Franke: ‘The Big Sort’

March 9, 2022

by Mark Franke

Journalist Bill Bishop coined the term “the Big Sort” to describe an increasing propensity among Americans to sort themselves into clusters of like-minded groups. One would think this is only natural as people tend to gravitate toward others with similar interests, lifestyles and affinities.

Take housing. To a large extent we tend to buy houses in neighborhoods that attract us, not least due to housing costs reflecting our income levels. We buy as nice a house as we can afford and that puts us among others of similar economic status.

The same occurs in the organizations we join. Churches, civic groups, veterans organizations and volunteer opportunities all tend to find us with others sharing these same interests and values. This hardly makes us automatons in our thinking but it does influence us as we find much in common within our group. Yet it can become self-reinforcing, a type of closed loop feedback, especially when we get addicted to a cable news network.

What Bishop observed way back in 2004 was its unintended consequence to induce homogeneity to the point of insularism, my term not his.

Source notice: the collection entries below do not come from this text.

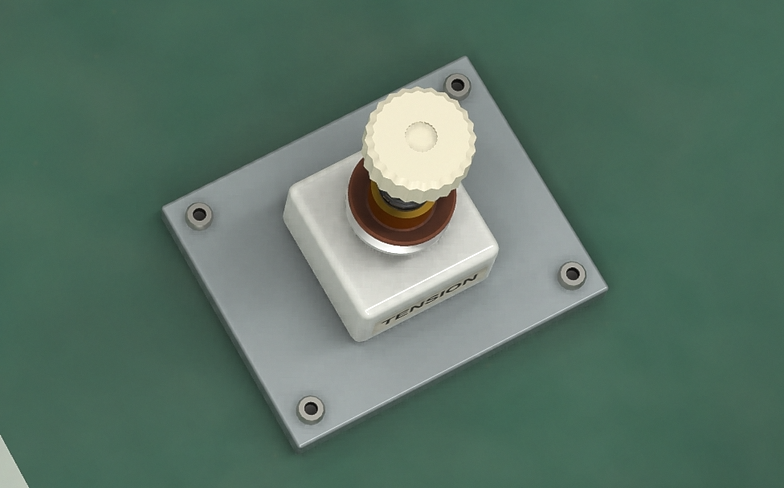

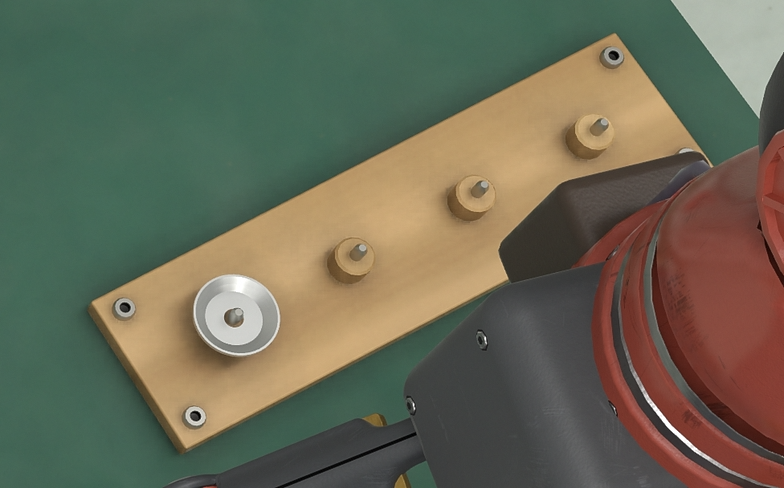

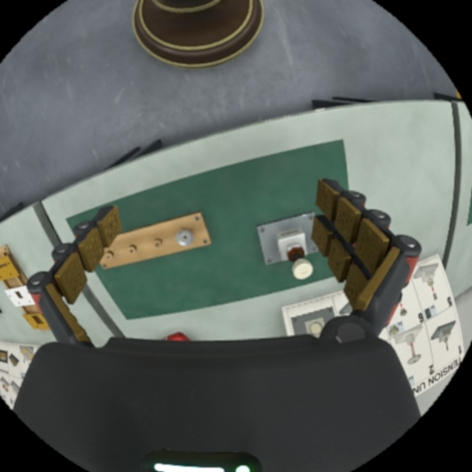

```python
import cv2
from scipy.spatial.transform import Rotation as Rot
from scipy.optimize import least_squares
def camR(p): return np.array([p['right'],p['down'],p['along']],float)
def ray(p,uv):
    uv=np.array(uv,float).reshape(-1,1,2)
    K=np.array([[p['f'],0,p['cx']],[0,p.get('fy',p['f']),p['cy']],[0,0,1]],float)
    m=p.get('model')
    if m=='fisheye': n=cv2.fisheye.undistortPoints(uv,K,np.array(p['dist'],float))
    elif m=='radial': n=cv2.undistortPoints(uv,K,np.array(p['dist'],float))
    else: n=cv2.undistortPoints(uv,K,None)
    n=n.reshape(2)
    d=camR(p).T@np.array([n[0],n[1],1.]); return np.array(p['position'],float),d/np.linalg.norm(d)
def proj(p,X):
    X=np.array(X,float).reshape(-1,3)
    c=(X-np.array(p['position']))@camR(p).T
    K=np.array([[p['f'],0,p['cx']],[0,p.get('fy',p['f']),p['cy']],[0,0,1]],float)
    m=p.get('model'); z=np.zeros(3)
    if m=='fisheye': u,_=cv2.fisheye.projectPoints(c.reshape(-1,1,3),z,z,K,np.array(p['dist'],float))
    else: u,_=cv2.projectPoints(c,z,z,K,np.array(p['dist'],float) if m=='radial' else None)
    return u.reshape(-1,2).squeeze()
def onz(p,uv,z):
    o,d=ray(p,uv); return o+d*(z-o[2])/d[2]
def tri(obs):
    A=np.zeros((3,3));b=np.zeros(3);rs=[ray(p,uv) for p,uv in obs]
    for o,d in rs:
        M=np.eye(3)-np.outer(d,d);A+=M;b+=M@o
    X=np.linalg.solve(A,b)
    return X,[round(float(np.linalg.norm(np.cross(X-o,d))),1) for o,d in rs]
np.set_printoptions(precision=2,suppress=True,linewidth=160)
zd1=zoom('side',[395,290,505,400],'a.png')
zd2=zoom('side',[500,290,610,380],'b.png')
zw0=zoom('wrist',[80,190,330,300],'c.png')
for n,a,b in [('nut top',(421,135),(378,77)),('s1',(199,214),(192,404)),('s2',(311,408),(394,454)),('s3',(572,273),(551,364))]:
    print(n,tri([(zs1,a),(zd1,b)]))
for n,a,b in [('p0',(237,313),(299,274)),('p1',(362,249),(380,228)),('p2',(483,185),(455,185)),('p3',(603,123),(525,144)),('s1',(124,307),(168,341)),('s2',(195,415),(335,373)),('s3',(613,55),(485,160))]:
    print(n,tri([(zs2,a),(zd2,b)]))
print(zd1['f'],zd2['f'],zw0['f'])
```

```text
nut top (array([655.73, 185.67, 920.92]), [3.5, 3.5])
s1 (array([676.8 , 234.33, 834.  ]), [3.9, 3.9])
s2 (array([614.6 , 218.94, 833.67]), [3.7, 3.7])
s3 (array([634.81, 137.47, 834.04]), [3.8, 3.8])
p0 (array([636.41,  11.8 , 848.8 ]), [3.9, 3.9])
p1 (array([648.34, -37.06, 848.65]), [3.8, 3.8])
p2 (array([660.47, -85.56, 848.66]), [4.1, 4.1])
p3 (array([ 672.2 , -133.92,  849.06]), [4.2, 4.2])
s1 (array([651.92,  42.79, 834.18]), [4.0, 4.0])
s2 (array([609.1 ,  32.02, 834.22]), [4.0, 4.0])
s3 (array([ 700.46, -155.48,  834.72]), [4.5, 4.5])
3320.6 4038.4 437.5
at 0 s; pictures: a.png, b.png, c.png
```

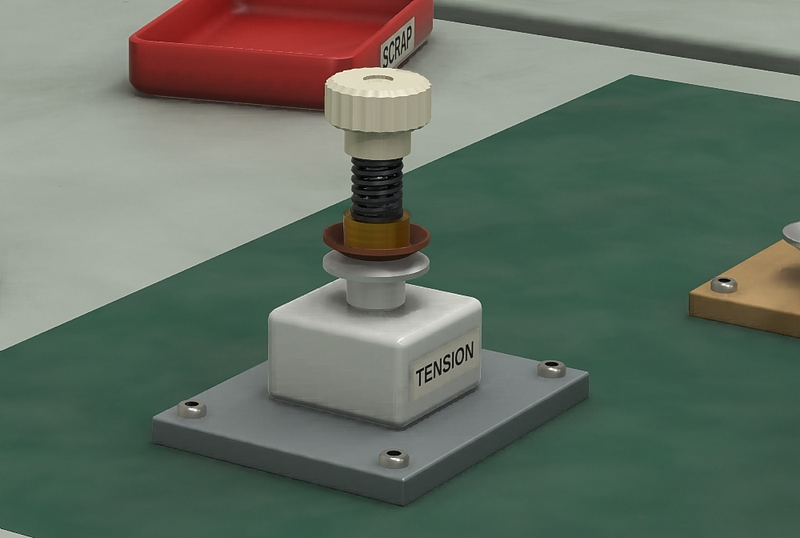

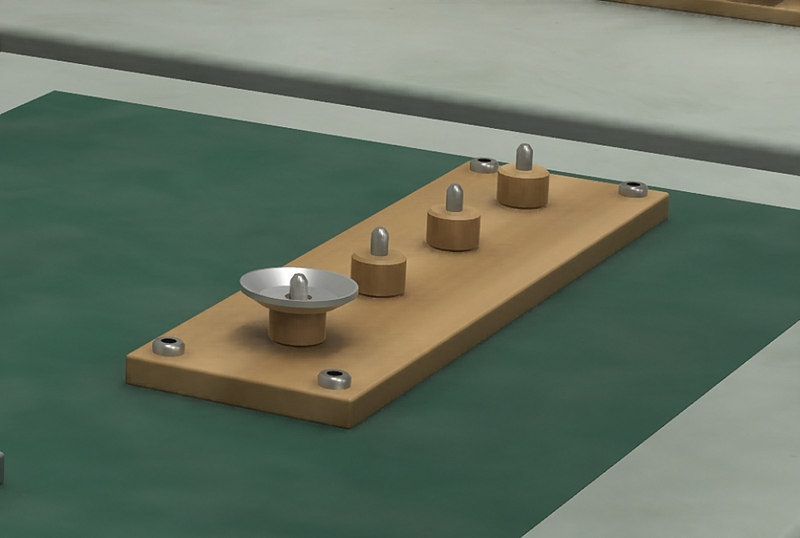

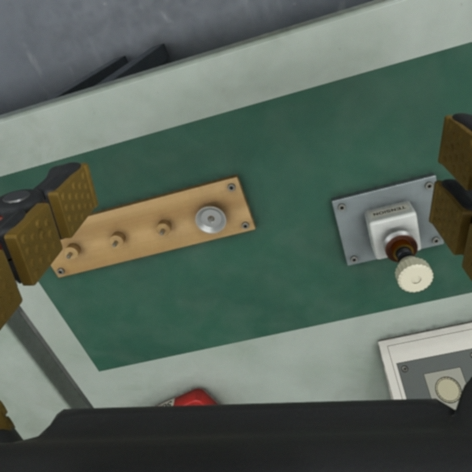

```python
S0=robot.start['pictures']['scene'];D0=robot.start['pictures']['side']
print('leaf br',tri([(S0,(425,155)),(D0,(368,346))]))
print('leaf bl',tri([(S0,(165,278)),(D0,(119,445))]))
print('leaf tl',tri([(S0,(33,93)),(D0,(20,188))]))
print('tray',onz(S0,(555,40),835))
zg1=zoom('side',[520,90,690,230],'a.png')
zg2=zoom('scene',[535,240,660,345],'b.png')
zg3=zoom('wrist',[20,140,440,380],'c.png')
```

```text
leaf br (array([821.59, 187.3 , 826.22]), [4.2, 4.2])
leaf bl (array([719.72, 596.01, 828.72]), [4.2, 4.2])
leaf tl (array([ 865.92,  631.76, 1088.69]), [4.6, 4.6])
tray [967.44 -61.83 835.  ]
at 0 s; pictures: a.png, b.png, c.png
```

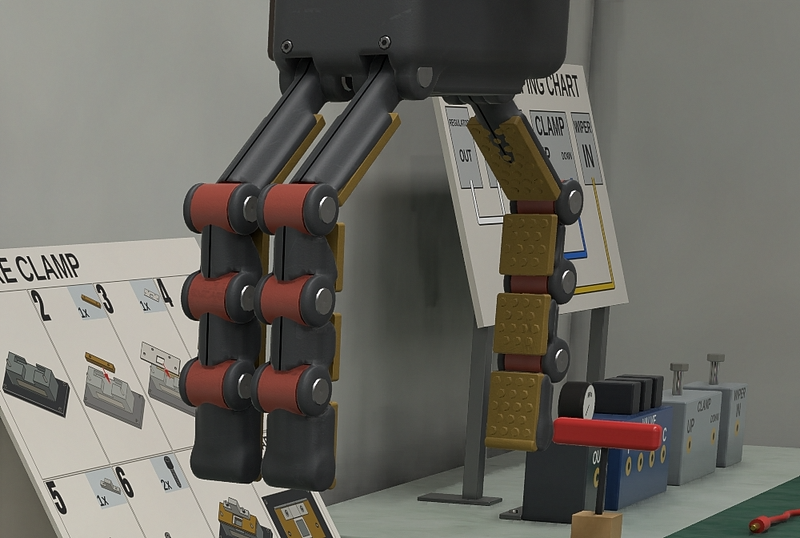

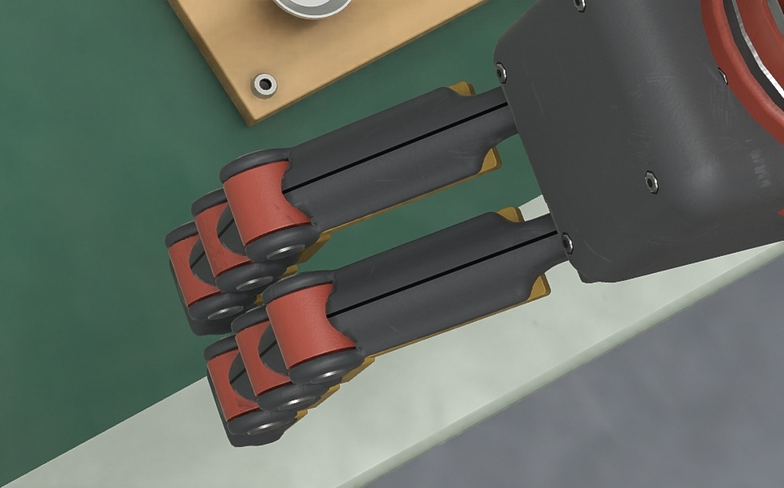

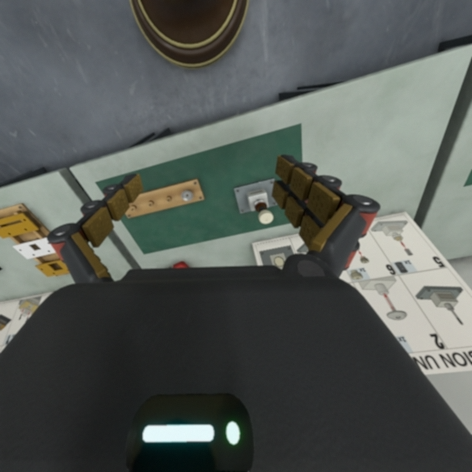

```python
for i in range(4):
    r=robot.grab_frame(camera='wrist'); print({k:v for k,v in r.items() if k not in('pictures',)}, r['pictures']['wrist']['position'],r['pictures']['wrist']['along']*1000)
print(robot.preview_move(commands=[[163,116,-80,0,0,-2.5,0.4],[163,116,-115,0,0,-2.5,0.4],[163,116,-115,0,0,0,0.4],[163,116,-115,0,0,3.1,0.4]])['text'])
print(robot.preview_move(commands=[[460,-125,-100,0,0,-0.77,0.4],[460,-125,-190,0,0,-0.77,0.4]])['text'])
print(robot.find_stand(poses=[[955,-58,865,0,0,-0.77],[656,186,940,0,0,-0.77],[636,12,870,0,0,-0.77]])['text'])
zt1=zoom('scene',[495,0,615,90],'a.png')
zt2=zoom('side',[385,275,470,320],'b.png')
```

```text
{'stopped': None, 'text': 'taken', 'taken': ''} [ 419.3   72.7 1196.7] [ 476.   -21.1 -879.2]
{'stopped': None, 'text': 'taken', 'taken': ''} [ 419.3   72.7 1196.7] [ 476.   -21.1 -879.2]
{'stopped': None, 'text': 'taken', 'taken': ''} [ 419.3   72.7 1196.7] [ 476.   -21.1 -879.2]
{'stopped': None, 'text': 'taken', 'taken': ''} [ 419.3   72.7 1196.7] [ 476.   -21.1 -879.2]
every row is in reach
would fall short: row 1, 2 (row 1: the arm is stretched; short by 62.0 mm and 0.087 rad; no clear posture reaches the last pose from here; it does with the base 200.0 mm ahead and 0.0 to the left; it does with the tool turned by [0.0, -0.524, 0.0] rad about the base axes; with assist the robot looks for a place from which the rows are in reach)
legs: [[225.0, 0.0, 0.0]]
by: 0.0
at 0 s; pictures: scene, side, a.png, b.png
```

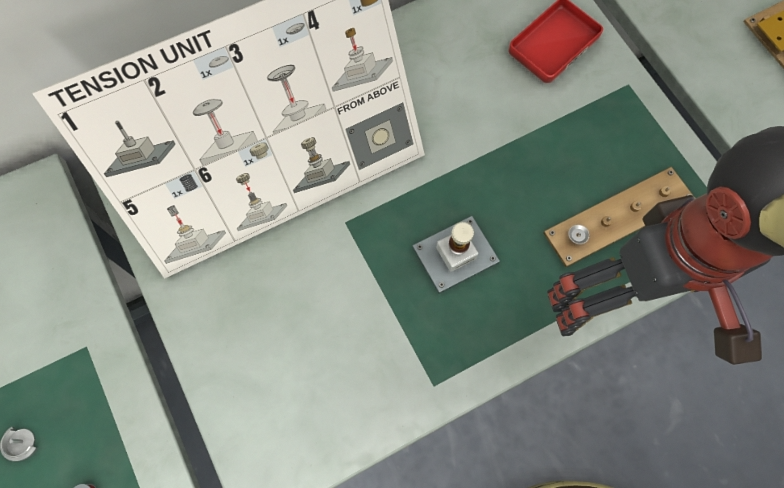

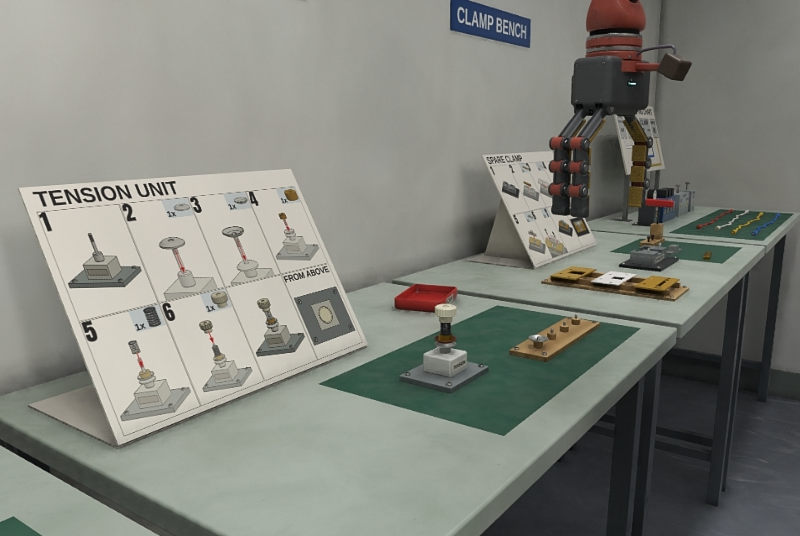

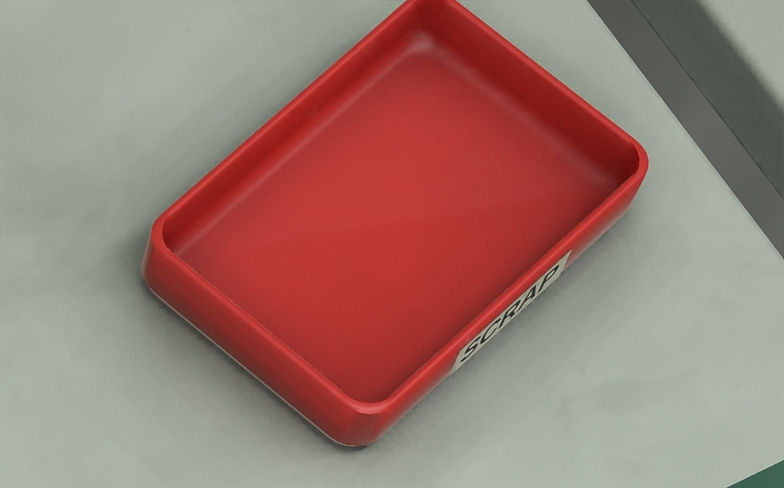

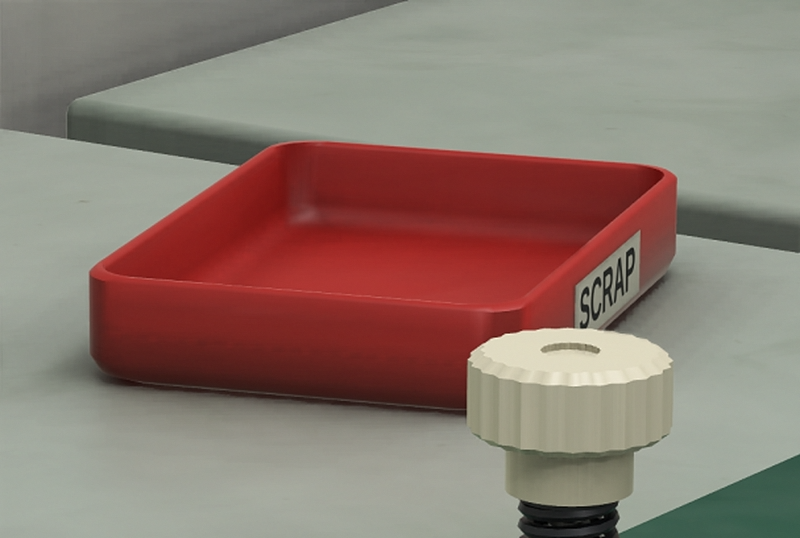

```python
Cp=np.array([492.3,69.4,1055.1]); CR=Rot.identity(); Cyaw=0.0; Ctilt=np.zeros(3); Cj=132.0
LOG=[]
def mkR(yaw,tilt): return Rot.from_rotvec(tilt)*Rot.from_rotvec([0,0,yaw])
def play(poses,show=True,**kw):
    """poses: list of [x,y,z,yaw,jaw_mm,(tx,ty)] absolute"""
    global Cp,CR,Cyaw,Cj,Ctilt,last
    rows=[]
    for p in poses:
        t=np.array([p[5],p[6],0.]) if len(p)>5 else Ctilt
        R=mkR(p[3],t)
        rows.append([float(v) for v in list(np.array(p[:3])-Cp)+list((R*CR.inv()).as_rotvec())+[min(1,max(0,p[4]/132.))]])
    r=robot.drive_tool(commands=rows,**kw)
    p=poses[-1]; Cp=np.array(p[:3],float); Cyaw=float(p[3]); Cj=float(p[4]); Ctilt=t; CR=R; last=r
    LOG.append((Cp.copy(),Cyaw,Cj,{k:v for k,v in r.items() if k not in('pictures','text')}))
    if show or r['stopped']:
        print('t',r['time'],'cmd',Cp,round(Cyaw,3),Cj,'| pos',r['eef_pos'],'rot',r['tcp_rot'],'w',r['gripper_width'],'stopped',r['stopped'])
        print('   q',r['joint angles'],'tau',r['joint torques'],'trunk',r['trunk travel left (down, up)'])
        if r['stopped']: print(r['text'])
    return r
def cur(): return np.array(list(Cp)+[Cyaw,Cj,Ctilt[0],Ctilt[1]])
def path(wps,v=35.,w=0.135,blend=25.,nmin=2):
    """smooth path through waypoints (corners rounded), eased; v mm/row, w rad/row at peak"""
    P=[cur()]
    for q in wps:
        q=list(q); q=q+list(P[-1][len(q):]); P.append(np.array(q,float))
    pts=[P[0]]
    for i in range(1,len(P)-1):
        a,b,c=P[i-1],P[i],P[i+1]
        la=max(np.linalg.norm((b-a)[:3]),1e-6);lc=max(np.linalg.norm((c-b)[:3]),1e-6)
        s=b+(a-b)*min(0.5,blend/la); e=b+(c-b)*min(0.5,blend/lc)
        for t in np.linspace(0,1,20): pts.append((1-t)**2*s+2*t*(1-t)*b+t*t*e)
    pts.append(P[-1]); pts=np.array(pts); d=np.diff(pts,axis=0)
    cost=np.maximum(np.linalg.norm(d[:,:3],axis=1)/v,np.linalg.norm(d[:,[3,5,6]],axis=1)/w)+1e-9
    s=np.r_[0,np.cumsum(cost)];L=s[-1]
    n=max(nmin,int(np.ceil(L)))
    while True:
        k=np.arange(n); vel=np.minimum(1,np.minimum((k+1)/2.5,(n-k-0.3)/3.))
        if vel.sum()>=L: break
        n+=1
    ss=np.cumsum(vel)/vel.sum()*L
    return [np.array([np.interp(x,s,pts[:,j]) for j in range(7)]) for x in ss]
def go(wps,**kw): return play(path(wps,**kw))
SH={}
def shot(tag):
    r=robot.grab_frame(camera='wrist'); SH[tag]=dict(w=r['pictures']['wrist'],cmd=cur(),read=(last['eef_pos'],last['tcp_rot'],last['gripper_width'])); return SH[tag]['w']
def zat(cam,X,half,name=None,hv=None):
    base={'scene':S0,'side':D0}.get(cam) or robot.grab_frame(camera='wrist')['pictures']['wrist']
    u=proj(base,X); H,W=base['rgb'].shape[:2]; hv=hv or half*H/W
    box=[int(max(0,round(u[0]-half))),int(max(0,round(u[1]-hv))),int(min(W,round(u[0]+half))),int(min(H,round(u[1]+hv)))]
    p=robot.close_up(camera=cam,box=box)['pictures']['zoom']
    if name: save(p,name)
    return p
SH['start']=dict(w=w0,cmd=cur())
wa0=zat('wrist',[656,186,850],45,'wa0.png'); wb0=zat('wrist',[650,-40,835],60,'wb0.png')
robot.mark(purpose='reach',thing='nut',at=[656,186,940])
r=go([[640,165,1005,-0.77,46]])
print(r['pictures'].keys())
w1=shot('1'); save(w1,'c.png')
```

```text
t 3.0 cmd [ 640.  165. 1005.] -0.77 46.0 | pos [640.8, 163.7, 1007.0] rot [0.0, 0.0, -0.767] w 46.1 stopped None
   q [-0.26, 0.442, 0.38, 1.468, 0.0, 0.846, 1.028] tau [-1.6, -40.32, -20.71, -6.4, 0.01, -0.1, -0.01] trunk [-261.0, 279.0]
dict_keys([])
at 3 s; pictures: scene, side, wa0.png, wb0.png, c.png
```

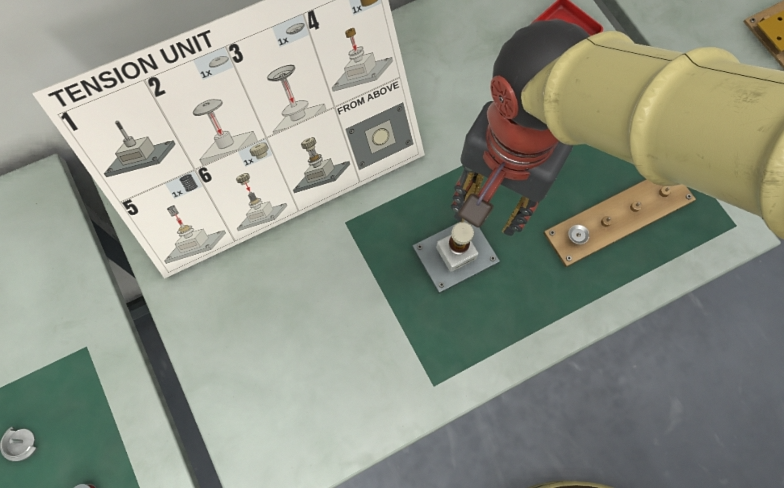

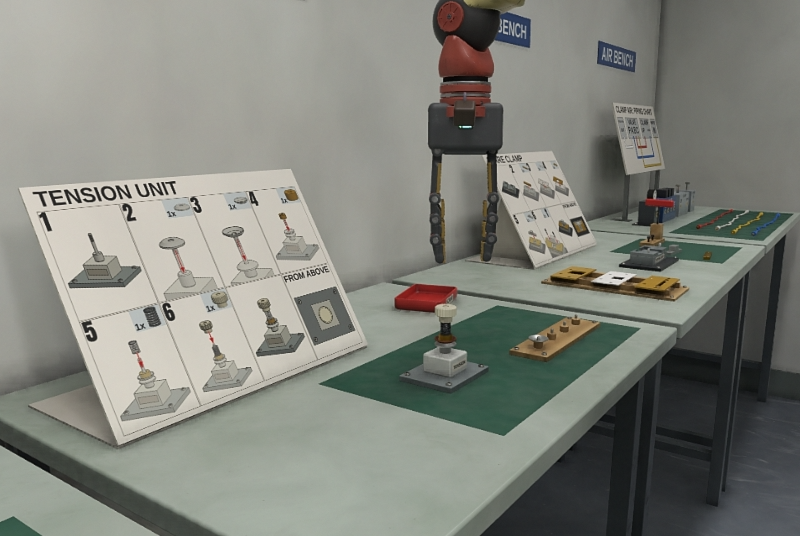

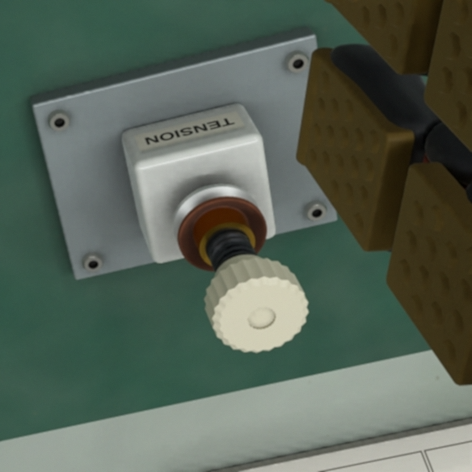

We not only become more ignorant of how others think but lose the ability to understand them. Empathy goes out the door right behind sympathy.

I doubt that Bishop could foresee how prescient he was. Who would have thought things would become this polarized this quickly? It’s not just a matter of red and blue states; break the voting down by county or congressional district and the polarization becomes even more pronounced. We have become two nations of residents who don’t talk to each other, let alone respect each other. E pluribus unum has become an unfunny joke.

The S-word, secession, is edging its way into our discourse and not just by disgruntled crazies. F. H. Buckley has proposed a “secession lite” in which the Constitution’s original goal of federalism returns as the law of the land — or the laws of the various lands — as states and communities create their own cultural environments that attract like-minded transplants from other, different cultural polities. Think back to the early decades of our nation before the federal government, particularly the executive branch, subsumed all in its path. Imagine the Ninth and Tenth Amendments back on the judicial table.

Maybe I am regressing to irreversible cynical geezerdom but I can’t be that wrong, can I? Fortunately for my sanity if not for my optimism, the Hoover Institute’s annual survey of American opinion on political and societal issues validates my cynicism . . . to a degree. Hoover’s “Vital Signs” poll is designed as “an attempt to determine the extent to which polarization and partisanship impede constructive policy making and political leaders’ ability to find common ground in confronting the most pressing issues facing the nation.”

Good luck with that, especially after reading some of the results.

There are 132 questions in the poll and not all present a bleak outlook on our future. Yet several questions focus on the issue Bishop raised 18 years ago and confirm his hypothesis. The “best friend” question responses skew as one would expect — Democrats hang out with other Democrats and Republicans hang out with other Republicans.

More than half the respondents said that most of their friends are of the same party, but around a quarter said their friends are evenly split between the parties. It may result from the fact that about 40 percent report that they rarely or never discuss politics. More encouragingly, better than three-quarters say they don’t feel pressure or intimidation from others to avoid speaking their minds. I found it interesting that when asked if friends keep their views to themselves to avoid conflict, the responses were evenly split among yes, no and don’t know.

So maybe things aren’t as bad as they seem. Perhaps we can remain civil with each other and even maintain friendships across party and ideological lines.

I can’t help but wonder, though, if the Hawthorne Effect was at play in this survey. This theory, which I was required to study in several business school classes, suggests that people adapt their behavior when being observed. That’s an oversimplification but it may explain why polling data doesn’t seem to track so well with reality. Remember all those polling fiascos that occur each November?

New Yorker columnist wrote in 1972 that she knew only one person who voted for Richard Nixon, an election in which he carried 49 states. She probably doesn’t know anyone who voted for Donald Trump, that lone Republican holdout having either repented of his sins or decamped to a red state. Sadly, she is not alone among East coast elites or Midwestern deplorables. We all must plead guilty to having sorted ourselves.

I am encouraged by the myth of Pandora’s box. After all the evil escaped, one thing remained. Hope.

Mark Franke, M.B.A., an adjunct scholar of the Indiana Policy Review and its book reviewer, is formerly an associate vice-chancellor at Indiana University-Purdue University Fort Wayne.